Contents 1 Modern Navigation 2 Branches 3 History 4 Passage planning 5 Celestial navigation 5.1 Timekeeping requirement 6 Navigation in other cultures 6.1 Austronesian Navigation 6.2 Polynesian navigation 7 "Point system" measure of direction 8 See also 9 Sources 10 External links

[edit] Modern Navigation

Simple navigation begins with pilotage which is knowing your position in familiar territory by orienting oneself to visual landmarks. One can also use a map, nautical chart or aeronautical chart to perform pilotage in unfamiliar locales. Maps are normally used on land where they depict surface features such as roads that might be followed; charts are used on sea and in the air where they depict obstacles that must be avoided. A compass can assist in orienting the map or chart, obtaining bearings to landmarks and for maintaining a steady direction of travel. A sextant can be used to measure the angle of a star above the horizon or the angle between two terrestrial landmarks.

Where landmarks are not visible, other techniques must be used. Dead reckoning allows the navigator to deduce their position by advancing their position on a chart using their known course, speed and time of travel. After compensating for the effect of winds or currents, an estimated position is derived. Celestial navigation is most often used out of sight of land using the Sun, Moon, stars and planets as reference points. In addition to the sextant mentioned above, celestial navigation requires an accurate time source such as a chronometer and a nautical almanac. A calculator or sight reduction tables ease the required spherical geometry calculations. Some facility for plotting the resultant lines of position is also required.

The basic technique of the navigator is to derive a line or circle of position. This can be accomplished by taking the bearing to or distance from a landmark and plotting the resultant line of position or cicle of position on his chart. Where two lines of position intersect establishes a fix. If only one line of position is available, this may be evaluated against the dead reckoning position to establish an estimated position. A third line of position is always sought in order to verify the first two lines of position. The three lines of position rarely meet exactly but normally form a triangle (called a "cocked hat") on a chart. The size of the triangle is affected by many factors, the vessel may be within or occasionally outside the triangle, but as a general rule the larger the triangle, the less certain the position.

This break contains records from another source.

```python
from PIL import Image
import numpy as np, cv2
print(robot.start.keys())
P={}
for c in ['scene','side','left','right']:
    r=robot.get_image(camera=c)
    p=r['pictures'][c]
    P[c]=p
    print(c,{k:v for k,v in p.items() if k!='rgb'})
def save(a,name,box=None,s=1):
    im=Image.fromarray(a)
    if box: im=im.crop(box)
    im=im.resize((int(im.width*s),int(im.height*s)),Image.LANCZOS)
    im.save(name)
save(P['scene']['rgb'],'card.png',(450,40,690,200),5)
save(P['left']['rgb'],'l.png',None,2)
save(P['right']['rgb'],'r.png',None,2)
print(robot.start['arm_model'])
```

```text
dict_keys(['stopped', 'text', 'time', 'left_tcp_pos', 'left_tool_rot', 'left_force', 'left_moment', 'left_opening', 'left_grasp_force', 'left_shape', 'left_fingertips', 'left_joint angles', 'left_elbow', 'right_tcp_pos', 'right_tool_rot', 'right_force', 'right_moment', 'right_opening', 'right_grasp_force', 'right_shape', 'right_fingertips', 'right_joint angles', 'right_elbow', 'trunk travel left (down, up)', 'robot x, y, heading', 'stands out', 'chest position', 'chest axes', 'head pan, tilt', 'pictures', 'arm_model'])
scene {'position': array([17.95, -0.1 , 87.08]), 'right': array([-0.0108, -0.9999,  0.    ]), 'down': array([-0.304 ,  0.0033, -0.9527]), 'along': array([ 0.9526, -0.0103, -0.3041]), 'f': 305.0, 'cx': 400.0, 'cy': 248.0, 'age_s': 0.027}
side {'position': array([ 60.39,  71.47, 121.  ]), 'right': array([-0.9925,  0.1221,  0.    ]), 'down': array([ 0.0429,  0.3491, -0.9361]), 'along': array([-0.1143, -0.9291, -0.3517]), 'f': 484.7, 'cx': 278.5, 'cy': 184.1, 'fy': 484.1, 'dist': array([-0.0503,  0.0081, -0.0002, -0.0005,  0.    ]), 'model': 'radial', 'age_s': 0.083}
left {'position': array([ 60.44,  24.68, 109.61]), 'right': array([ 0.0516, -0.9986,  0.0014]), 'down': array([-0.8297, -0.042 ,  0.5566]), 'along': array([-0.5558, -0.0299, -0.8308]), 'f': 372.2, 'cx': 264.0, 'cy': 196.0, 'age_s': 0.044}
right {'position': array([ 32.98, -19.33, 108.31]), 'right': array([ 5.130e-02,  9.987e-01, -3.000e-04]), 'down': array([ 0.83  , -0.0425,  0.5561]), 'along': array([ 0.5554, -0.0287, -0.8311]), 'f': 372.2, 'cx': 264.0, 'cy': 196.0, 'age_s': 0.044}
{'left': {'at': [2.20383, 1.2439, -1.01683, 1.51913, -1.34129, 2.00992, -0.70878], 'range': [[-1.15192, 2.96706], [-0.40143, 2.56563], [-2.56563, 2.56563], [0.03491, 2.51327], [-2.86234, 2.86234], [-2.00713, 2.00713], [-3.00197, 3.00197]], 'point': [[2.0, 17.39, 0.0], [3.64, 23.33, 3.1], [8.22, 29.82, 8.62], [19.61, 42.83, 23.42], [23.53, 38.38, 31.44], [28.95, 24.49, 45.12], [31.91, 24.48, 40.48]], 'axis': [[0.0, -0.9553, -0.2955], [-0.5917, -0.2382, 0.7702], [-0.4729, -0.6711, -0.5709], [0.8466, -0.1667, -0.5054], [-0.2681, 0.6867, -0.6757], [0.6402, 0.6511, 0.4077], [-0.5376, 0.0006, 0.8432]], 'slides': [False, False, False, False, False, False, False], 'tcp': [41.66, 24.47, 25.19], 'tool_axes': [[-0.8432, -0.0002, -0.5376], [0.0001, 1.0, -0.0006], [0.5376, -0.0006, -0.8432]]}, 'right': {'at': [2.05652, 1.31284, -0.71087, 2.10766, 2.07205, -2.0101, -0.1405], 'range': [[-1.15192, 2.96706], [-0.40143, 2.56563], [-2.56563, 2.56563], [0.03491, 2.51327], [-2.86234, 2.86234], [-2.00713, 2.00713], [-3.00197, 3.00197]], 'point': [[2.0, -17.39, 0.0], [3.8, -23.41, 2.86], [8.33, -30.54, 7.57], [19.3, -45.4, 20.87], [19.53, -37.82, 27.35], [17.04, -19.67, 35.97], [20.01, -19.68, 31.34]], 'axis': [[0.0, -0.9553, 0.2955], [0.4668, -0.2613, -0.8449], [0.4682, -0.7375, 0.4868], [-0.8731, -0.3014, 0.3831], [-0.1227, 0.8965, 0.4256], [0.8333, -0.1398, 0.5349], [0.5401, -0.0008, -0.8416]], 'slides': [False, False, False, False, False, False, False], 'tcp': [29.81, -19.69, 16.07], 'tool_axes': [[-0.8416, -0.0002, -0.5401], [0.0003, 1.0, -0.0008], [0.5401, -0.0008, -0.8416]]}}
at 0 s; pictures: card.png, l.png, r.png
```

Lines (or circles) of position can be derived from a variety of sources: a) celestial observation (actually, a short segment of the circle of equal altitude, but generally represented as a line, b) terrestrial range (natural or man made) when two charted points are observed to be in line with each other, c) compass bearing to a charted object, d) radar range to a charted object, e) on certain coastlines, a depth sounding from echo sounder of hand leadline. There are some older methods seldom used today such as "dipping a light" to calculate the geographic range from observer to lighthouse

Radio aids to navigation provide additional electronic reference points to the navigator, and in some cases, handle the plotting work as well. Satellite systems such as GPS measure the distance to artificial satellites to determine position. Increasingly, Electronic Chart Display and Information Systems take these electronic inputs to provide a moving chart showing the travelers location on an electronic chart display. However, it is prudent for the traveler to always know, practice, and have the materials at hand for manual navigation in the event that electronic aids fail or electrical power is lost.

[edit] Branches

There are several different branches of navigation, including but not limited to:

• celestial navigation - navigation by observation of the sun, moon, stars, and planets
• pilotage - using visible natural and man made features such as sea marks and beacons
• dead reckoning - using course and speed to determine position
• Off-course navigation - allows for variables in heading by deliberately aiming to the one side of the destination.
• electronic navigation - using electronic equipment such as radio navigation and satellite navigation system to follow a course to a waypoint Also Electronic Chart Display and Information System
• position fixing - determining current position by visual and electronic means
• collision avoidance using radar

[edit] History

The earliest form of navigation was "land navigation". Marine navigation began when pre-historic man attempted to guide his craft, perhaps a log, across the water using a form of piloting which uses familiar landmarks as guides. Dead reckoning was probably next, used to navigate when landmarks were out of sight. While celestial bodies were used to steer by, celestial navigation, as known today, was not used until the motion of the sun and stars was understood. The voyage of Pythease of Massalia, between 350BC and 300 BC is one of the best records of an early voyage. Use of a magnetic compass could allow a course to be maintained. The log and a sand glass could be used to determine distance run. This allowed a dead reckoning estimate of the ship's position to be calculated. When approaching land the lead line was used to assist with landfall. Nautical charts were developed to record new navigational and pilotage information for use by other navigators. The development of accurate celestial navigation for taking lines of position based on the measurement of stars and planets with the sextant allowed ships to more accurately determine position. Most sailors have always been able find absolute north from the stars, which currently rotate around Polaris, or by using a dual sundial called a diptych.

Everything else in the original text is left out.